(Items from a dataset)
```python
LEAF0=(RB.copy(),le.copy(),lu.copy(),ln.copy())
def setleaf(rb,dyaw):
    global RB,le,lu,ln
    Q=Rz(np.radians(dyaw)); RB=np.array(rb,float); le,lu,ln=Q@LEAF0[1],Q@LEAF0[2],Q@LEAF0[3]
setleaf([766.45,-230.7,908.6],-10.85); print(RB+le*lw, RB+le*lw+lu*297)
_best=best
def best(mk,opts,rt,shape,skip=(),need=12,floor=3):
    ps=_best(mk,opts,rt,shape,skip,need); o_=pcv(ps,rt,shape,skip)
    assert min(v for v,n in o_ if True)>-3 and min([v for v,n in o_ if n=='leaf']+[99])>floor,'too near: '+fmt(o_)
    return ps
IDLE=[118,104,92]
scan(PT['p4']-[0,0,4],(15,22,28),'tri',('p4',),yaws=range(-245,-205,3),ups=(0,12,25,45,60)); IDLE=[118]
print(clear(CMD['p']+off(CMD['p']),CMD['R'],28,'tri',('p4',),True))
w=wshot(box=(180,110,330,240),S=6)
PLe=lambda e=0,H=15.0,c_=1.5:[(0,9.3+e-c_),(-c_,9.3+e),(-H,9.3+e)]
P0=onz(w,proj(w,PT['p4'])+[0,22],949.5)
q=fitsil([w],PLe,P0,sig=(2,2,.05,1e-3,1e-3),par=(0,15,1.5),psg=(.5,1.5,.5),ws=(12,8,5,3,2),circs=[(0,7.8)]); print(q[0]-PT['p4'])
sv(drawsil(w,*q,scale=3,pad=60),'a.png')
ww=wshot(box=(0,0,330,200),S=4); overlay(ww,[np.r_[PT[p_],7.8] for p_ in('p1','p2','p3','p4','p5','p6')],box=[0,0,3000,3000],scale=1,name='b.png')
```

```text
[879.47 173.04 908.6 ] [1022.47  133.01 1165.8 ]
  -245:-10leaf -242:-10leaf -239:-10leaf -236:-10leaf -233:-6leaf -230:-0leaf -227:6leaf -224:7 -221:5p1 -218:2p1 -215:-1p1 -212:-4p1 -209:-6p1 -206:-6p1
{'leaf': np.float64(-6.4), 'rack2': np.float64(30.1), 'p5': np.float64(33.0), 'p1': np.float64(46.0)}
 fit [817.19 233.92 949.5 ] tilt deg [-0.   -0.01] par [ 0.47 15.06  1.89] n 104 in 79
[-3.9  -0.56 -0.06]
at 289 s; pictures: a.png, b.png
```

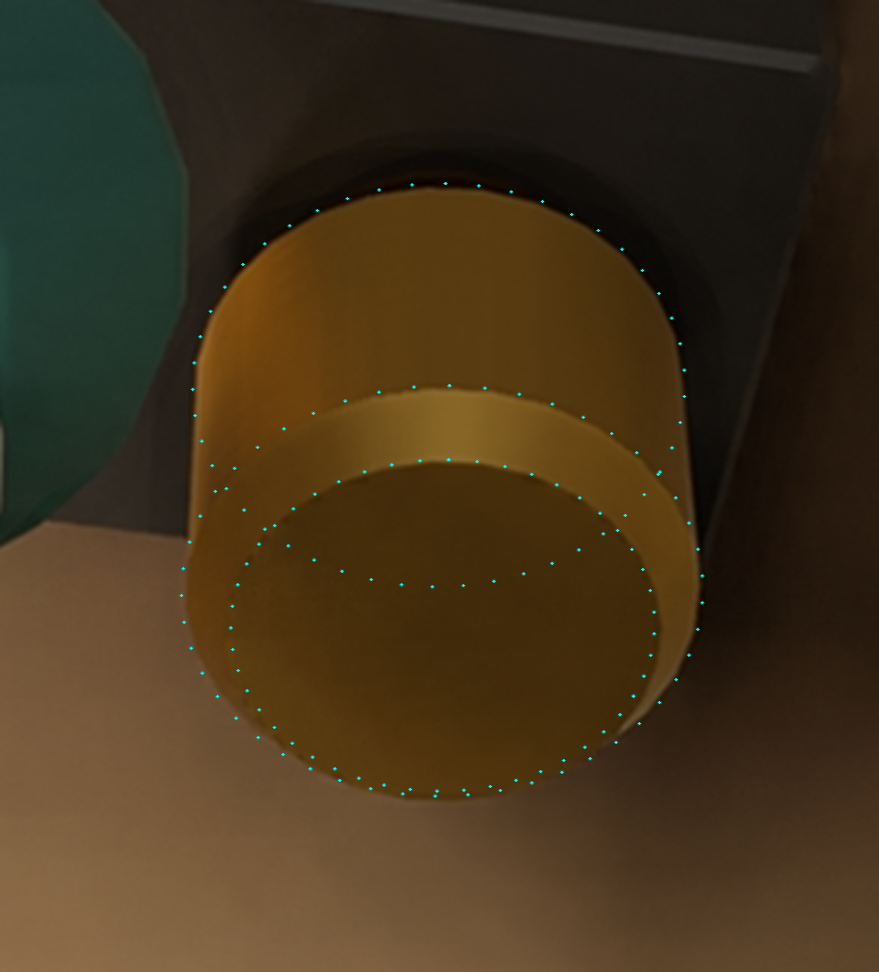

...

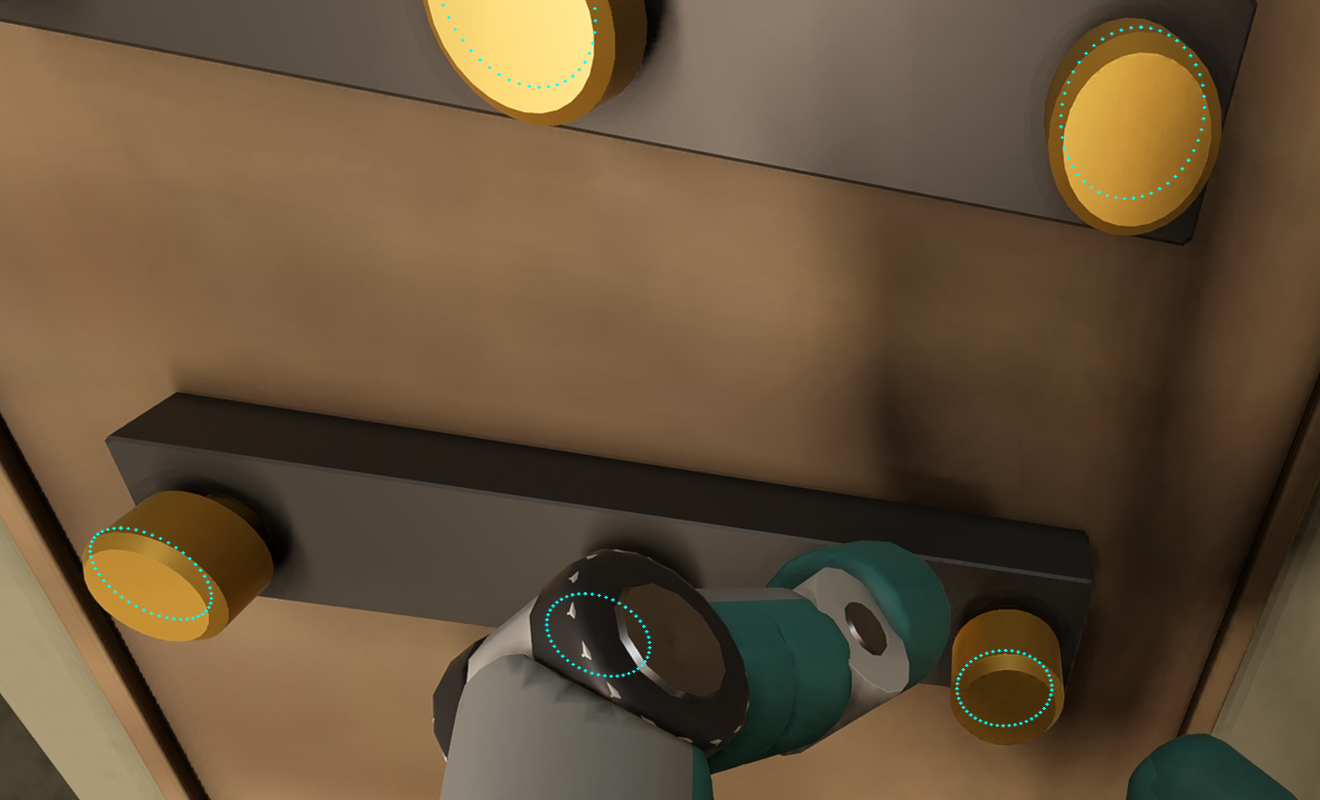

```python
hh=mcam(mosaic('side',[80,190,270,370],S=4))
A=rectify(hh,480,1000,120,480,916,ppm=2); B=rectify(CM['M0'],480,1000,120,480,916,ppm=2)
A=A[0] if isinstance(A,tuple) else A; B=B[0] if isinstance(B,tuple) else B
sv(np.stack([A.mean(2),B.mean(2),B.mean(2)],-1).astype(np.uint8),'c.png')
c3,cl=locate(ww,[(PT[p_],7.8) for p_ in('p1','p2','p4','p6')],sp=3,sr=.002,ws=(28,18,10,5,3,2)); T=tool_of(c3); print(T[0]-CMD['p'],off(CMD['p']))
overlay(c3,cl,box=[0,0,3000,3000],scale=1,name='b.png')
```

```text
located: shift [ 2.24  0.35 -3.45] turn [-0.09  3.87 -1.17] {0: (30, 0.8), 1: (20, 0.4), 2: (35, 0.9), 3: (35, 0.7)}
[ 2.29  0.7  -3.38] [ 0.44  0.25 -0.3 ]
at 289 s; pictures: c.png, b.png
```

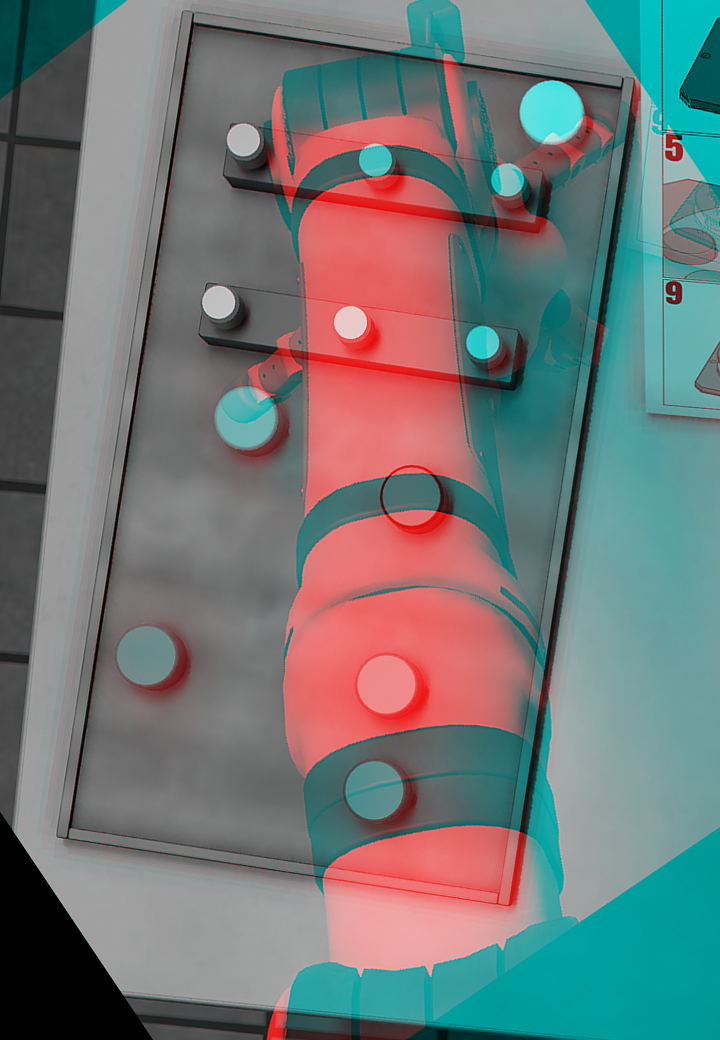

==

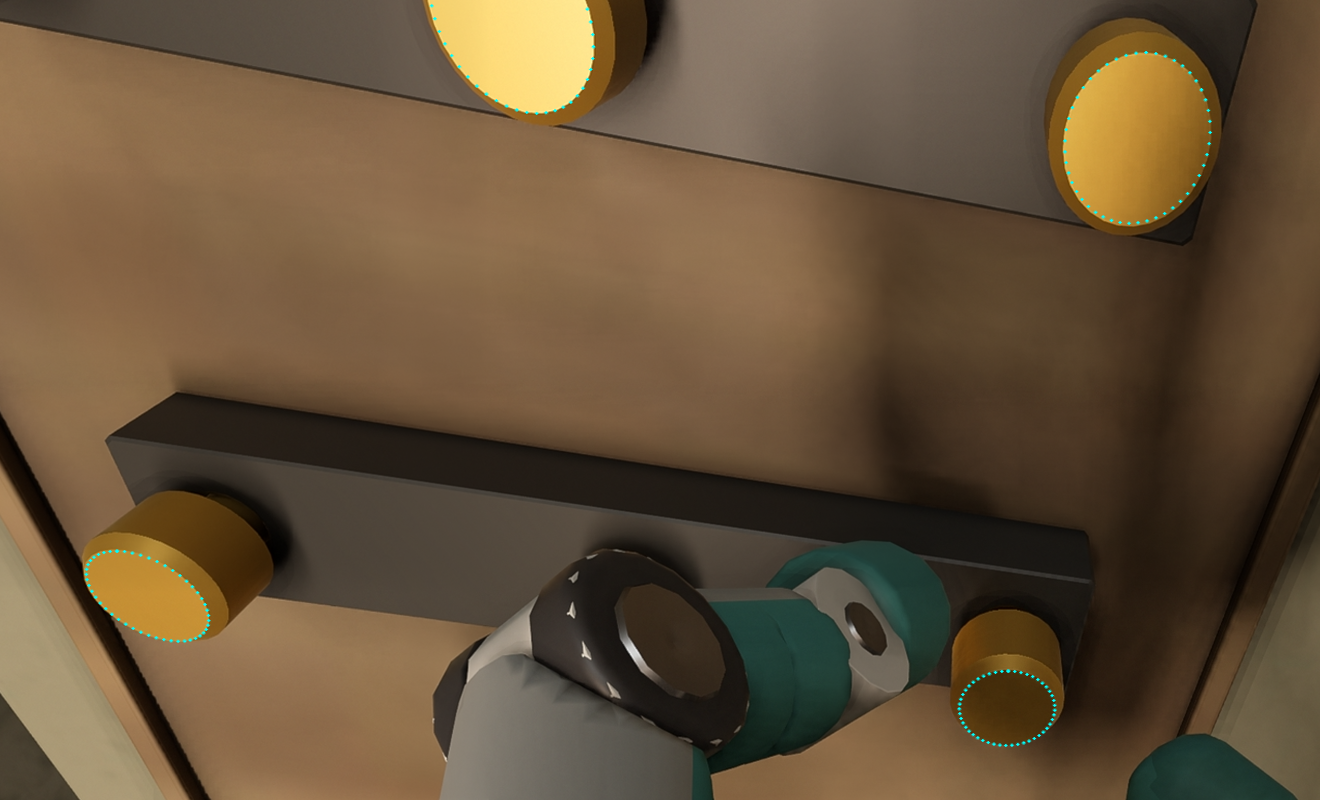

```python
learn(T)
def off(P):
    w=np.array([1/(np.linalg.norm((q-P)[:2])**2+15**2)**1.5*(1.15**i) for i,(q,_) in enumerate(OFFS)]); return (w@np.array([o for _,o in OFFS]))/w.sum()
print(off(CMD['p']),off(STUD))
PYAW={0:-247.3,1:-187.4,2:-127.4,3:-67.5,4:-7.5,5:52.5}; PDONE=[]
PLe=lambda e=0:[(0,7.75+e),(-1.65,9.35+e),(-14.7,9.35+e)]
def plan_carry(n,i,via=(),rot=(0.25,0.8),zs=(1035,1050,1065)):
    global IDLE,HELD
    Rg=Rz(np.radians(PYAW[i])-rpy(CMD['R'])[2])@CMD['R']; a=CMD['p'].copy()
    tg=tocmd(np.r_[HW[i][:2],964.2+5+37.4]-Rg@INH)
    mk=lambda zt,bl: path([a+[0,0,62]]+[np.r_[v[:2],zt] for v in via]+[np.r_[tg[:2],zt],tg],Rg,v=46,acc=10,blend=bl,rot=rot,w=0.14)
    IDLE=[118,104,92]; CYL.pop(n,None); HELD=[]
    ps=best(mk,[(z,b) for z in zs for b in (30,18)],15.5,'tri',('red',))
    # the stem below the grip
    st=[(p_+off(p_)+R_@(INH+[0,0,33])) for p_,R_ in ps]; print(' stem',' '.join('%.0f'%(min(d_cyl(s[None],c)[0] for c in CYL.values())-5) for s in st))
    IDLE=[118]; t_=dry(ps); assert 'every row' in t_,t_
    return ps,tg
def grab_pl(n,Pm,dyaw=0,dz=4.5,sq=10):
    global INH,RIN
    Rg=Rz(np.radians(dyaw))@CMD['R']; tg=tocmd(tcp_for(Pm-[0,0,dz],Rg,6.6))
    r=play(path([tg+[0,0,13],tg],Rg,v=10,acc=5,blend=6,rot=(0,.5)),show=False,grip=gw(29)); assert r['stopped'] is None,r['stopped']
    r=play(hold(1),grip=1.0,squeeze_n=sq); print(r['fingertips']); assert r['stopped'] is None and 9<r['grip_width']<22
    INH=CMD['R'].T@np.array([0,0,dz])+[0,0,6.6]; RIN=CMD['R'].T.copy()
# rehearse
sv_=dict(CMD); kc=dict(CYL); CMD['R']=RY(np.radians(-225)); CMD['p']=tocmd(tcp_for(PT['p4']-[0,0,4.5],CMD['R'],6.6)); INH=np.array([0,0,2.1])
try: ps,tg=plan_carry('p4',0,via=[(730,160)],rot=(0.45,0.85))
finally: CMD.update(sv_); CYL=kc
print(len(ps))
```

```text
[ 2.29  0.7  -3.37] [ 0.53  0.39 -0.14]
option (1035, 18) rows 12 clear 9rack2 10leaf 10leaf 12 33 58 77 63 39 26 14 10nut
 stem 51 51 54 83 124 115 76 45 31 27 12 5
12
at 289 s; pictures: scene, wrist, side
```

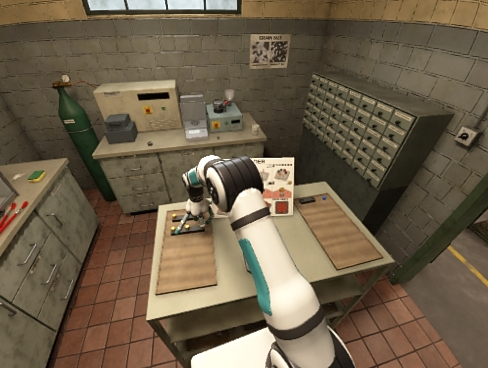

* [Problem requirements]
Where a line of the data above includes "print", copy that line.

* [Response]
setleaf([766.45,-230.7,908.6],-10.85); print(RB+le*lw, RB+le*lw+lu*297)
print(clear(CMD['p']+off(CMD['p']),CMD['R'],28,'tri',('p4',),True))
q=fitsil([w],PLe,P0,sig=(2,2,.05,1e-3,1e-3),par=(0,15,1.5),psg=(.5,1.5,.5),ws=(12,8,5,3,2),circs=[(0,7.8)]); print(q[0]-PT['p4'])
c3,cl=locate(ww,[(PT[p_],7.8) for p_ in('p1','p2','p4','p6')],sp=3,sr=.002,ws=(28,18,10,5,3,2)); T=tool_of(c3); print(T[0]-CMD['p'],off(CMD['p']))
print(off(CMD['p']),off(STUD))
    st=[(p_+off(p_)+R_@(INH+[0,0,33])) for p_,R_ in ps]; print(' stem',' '.join('%.0f'%(min(d_cyl(s[None],c)[0] for c in CYL.values())-5) for s in st))
    r=play(hold(1),grip=1.0,squeeze_n=sq); print(r['fingertips']); assert r['stopped'] is None and 9<r['grip_width']<22
print(len(ps))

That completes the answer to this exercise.